In the firestorm that followed, Taylor was removed from her post as director of the Clay County Development Corp and Whaling handed in her letter of resignation on Tuesday.

Whaling told the Washington Post that her comment had not intended to be racist "at all", explaining: "I was referring to my day being made for change in the White House. I am truly sorry for any hard feeling this may have caused."

According to WSAZ news, Taylor apologised but insisted the public response was so negative it had been a "hate crime against me". She said her family have received death threats.

Other Clay residents have been at pains to stress that Clay is not a racist place. "They are good women, and I don't think they meant anything by it," town clerk Tina Goode tells the Post. "We're not a racist town."

But 16-year-old African American student Katie Payne disagrees. "Normally when people say things like that around here, it's swept under the rug," she says.
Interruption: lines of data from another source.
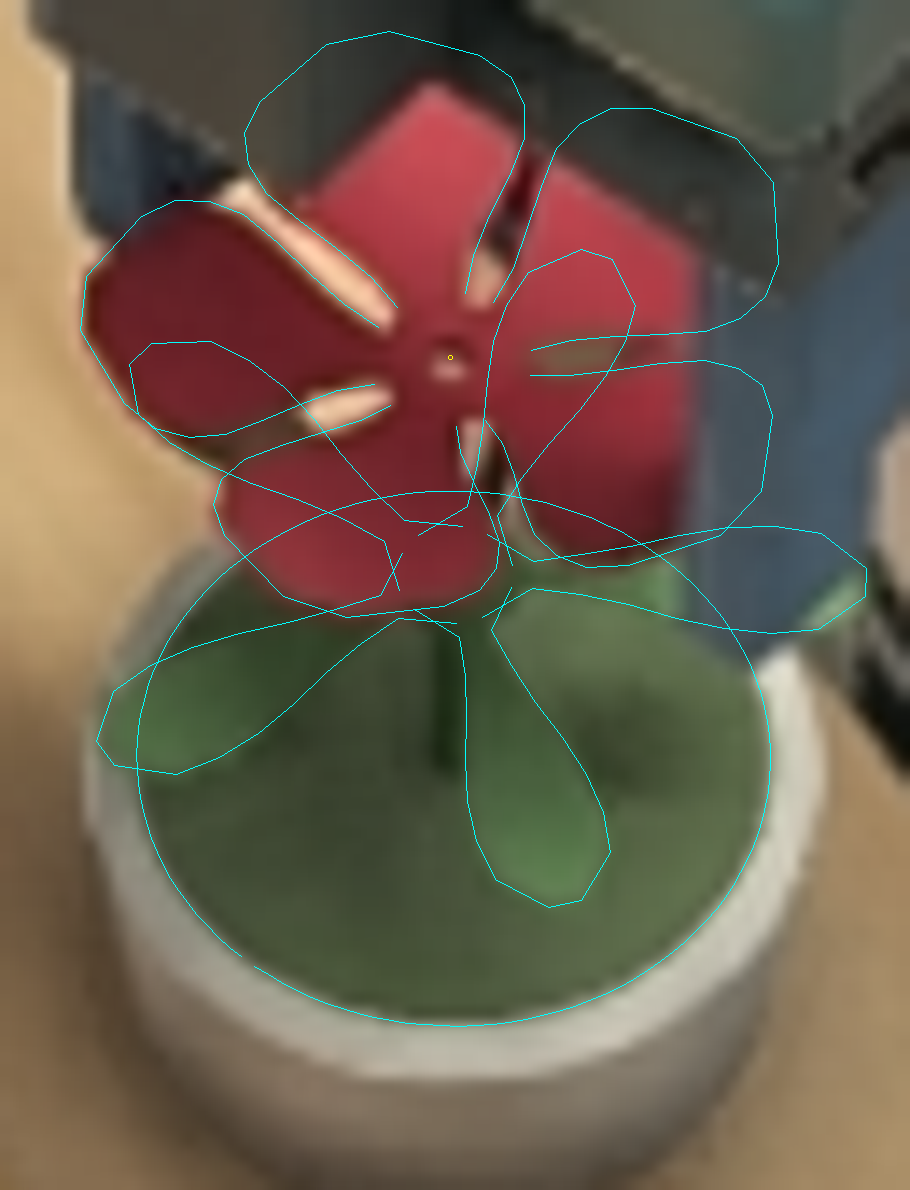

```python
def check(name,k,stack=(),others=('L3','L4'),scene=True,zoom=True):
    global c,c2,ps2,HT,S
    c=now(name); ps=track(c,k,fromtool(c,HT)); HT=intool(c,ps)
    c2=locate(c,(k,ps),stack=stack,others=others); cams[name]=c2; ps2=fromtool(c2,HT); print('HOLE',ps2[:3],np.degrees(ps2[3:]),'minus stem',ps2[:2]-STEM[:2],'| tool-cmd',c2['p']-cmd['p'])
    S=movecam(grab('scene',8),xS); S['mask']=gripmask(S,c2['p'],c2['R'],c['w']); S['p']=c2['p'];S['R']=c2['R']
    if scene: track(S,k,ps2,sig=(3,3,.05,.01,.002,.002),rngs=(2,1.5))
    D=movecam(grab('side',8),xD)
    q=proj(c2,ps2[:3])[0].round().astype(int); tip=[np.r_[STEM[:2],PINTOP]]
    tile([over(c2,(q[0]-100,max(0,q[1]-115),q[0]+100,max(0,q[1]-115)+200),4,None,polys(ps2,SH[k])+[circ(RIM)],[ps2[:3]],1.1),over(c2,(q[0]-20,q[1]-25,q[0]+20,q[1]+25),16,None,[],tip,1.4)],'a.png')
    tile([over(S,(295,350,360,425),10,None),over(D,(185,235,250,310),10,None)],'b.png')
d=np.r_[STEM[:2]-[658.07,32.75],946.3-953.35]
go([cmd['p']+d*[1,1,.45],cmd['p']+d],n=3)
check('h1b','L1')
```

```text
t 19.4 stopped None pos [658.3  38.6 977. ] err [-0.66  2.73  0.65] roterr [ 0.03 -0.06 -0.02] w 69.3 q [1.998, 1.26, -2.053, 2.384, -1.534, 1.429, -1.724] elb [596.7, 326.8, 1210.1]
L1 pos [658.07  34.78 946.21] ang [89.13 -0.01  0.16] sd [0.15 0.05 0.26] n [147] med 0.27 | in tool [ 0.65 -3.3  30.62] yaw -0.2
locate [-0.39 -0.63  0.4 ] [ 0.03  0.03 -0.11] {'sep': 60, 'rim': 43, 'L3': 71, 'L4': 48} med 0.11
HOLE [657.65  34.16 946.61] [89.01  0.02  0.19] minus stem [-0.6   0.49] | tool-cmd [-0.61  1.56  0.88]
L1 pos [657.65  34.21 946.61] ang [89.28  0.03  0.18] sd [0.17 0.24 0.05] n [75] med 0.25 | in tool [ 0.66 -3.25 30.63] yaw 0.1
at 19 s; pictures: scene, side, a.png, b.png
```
Her grandmother, Doris Neal, recalls that when Katie ran for her student body president, "they teased her about buying watermelons".

The latest US Census, carried out in 2010, found that Clay had a population of 491, none of whom were black. Clay County had 9,000 residents, of whom 0.2 per cent were black.

There has been a spate of racist incidents across the US following Trump's election victory, notes The Independent. As of Tuesday, more than 200 incidents had been reported, with experts believing the true figure is much higher.